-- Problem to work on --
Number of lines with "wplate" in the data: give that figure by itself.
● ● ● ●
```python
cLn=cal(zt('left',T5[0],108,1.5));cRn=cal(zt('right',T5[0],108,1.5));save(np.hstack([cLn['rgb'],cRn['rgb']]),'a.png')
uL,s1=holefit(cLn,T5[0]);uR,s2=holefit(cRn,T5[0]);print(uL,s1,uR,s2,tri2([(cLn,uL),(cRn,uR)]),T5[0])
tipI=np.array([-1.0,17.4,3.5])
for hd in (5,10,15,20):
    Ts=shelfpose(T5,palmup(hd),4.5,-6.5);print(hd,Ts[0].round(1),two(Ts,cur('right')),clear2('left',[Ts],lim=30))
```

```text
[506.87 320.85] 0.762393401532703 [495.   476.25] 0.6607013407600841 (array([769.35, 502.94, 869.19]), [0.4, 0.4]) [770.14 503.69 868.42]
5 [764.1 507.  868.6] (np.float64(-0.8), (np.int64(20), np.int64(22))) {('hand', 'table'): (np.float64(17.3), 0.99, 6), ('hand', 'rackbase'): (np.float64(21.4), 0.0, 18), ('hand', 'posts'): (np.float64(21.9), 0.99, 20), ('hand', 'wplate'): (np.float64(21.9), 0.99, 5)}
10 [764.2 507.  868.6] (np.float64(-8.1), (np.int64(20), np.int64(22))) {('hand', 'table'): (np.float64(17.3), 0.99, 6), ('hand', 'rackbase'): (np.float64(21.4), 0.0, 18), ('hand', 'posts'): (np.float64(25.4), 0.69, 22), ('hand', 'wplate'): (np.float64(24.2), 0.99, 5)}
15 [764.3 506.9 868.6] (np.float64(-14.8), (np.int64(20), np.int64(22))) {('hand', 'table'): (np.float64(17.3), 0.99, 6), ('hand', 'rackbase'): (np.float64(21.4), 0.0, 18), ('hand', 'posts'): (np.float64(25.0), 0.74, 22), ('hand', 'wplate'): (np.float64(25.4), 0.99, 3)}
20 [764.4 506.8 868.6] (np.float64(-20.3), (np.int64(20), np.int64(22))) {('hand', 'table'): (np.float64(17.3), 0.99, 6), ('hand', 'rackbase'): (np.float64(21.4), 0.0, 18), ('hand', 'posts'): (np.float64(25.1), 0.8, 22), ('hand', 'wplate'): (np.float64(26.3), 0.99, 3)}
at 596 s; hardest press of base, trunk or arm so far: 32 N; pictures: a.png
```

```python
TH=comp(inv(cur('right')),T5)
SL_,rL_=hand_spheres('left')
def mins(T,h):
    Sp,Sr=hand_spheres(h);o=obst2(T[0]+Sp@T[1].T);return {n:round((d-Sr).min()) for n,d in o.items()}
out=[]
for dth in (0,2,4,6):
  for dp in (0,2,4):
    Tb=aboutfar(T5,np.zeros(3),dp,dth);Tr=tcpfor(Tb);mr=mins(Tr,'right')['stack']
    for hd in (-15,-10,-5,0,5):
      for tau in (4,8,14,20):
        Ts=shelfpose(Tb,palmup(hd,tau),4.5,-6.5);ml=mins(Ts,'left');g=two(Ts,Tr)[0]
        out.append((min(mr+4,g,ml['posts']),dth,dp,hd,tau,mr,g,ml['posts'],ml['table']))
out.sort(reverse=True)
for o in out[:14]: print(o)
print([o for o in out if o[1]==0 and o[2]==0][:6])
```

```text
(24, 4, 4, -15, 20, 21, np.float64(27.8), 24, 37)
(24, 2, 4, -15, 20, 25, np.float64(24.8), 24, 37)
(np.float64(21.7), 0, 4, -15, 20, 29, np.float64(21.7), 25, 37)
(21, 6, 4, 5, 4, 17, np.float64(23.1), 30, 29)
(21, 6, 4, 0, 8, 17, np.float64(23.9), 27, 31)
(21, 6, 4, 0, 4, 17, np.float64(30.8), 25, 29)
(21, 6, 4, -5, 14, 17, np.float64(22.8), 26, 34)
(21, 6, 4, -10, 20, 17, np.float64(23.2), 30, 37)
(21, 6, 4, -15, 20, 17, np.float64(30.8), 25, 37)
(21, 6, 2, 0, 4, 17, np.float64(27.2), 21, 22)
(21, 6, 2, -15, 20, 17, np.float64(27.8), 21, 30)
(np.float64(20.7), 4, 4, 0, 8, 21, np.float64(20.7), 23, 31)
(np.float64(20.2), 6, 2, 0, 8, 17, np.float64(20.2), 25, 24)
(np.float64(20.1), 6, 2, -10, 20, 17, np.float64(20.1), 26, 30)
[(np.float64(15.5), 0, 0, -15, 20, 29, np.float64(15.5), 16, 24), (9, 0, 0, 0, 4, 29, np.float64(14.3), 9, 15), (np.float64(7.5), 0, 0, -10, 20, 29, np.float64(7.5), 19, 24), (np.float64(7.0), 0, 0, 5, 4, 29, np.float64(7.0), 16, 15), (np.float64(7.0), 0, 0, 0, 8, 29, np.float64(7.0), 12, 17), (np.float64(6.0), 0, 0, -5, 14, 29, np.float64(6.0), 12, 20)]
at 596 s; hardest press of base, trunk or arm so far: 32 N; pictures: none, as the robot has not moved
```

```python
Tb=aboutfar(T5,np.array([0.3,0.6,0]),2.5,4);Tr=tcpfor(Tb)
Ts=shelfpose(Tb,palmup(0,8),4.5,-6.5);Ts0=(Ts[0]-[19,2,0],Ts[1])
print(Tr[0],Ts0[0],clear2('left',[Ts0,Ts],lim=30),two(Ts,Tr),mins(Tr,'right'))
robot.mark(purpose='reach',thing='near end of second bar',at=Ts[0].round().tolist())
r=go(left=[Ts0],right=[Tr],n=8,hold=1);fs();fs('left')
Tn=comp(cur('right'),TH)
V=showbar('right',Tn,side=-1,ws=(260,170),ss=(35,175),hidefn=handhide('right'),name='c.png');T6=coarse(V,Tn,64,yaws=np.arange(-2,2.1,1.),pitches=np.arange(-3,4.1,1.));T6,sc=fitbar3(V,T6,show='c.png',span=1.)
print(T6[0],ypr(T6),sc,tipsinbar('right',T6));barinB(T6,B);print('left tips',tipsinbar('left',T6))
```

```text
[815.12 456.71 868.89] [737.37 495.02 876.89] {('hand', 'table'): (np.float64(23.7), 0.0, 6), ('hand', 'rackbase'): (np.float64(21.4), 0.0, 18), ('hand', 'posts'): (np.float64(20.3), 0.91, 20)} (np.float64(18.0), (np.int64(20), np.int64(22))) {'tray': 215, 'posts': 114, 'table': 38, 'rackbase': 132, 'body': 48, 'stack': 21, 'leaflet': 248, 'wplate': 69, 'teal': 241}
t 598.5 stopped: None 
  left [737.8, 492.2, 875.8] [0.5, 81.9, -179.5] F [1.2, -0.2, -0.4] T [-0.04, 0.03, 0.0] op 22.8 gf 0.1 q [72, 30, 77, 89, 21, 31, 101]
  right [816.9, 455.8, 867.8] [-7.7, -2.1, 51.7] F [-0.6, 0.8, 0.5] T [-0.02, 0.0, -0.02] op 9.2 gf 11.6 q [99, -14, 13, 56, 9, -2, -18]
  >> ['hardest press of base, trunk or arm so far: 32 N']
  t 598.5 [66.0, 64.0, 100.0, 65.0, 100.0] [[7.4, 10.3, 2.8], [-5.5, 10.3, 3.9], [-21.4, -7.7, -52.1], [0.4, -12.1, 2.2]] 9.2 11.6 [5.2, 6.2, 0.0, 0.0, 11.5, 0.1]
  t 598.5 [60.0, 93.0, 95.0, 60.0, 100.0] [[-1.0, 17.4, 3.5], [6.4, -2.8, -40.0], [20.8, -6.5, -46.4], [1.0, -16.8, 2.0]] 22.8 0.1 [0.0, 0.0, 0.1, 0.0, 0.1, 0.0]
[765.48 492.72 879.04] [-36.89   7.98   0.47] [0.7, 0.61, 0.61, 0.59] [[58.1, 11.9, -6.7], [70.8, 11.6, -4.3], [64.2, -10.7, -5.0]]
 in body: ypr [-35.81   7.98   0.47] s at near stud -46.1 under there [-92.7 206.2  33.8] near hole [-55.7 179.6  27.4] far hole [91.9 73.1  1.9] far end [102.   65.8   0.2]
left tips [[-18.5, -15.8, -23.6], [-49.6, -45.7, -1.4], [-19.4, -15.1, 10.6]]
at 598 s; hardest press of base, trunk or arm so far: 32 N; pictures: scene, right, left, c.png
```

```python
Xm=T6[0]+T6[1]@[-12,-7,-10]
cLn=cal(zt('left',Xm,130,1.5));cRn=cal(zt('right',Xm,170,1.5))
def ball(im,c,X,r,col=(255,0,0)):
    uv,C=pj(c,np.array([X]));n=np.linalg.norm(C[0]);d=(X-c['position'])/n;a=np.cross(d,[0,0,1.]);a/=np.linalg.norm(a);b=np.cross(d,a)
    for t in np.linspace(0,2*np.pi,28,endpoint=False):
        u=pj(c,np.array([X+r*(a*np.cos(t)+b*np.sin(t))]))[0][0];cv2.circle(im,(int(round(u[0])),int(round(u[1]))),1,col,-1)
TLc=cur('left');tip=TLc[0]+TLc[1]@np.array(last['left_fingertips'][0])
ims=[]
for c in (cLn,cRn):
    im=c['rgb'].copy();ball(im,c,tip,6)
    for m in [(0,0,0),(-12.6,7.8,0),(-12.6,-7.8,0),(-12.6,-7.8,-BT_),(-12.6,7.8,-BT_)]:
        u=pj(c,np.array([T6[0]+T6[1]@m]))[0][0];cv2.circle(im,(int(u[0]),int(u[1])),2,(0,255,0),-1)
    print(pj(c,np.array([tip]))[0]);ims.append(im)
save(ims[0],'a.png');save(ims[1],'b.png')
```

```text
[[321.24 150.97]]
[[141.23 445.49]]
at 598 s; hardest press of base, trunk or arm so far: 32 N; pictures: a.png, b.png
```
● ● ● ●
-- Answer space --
5